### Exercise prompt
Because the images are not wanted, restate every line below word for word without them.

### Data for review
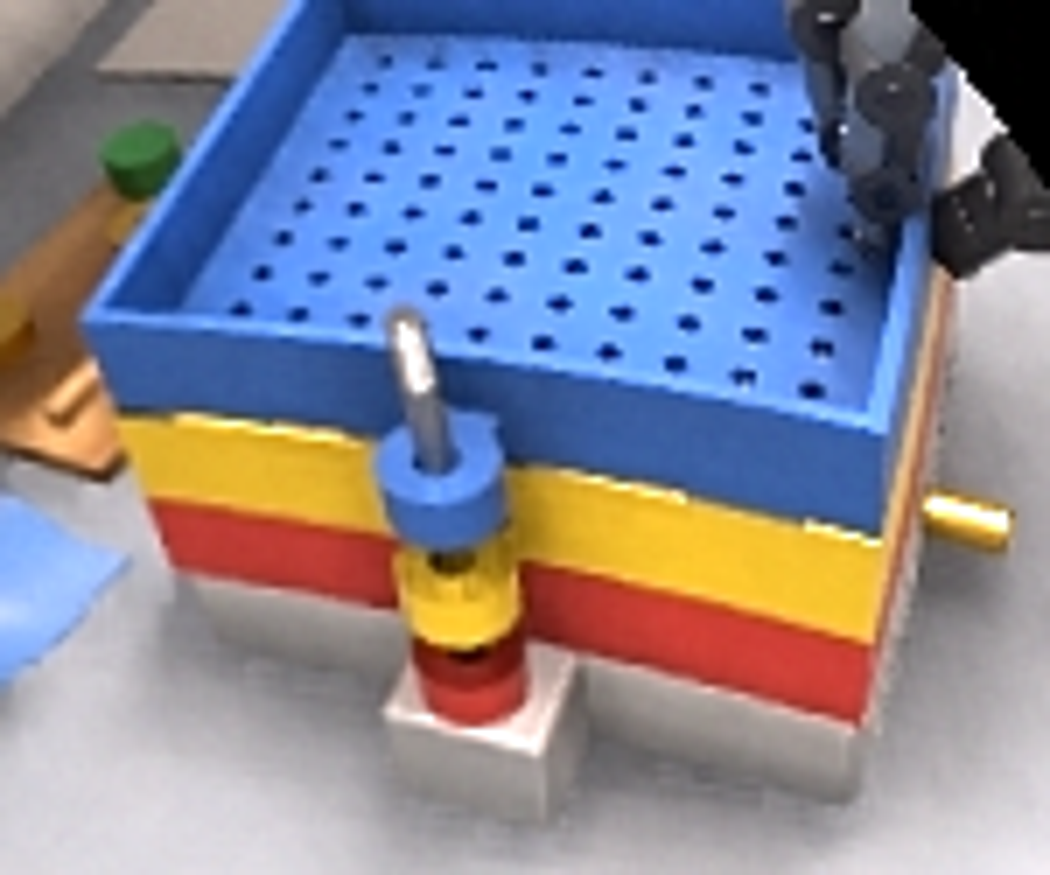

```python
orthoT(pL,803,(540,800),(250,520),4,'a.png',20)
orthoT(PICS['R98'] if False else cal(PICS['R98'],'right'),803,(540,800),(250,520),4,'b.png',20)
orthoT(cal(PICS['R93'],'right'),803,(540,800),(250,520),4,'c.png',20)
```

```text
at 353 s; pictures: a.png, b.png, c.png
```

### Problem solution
```python
orthoT(pL,803,(540,800),(250,520),4,'a.png',20)
orthoT(PICS['R98'] if False else cal(PICS['R98'],'right'),803,(540,800),(250,520),4,'b.png',20)
orthoT(cal(PICS['R93'],'right'),803,(540,800),(250,520),4,'c.png',20)
```

```text
at 353 s; pictures: a.png, b.png, c.png
```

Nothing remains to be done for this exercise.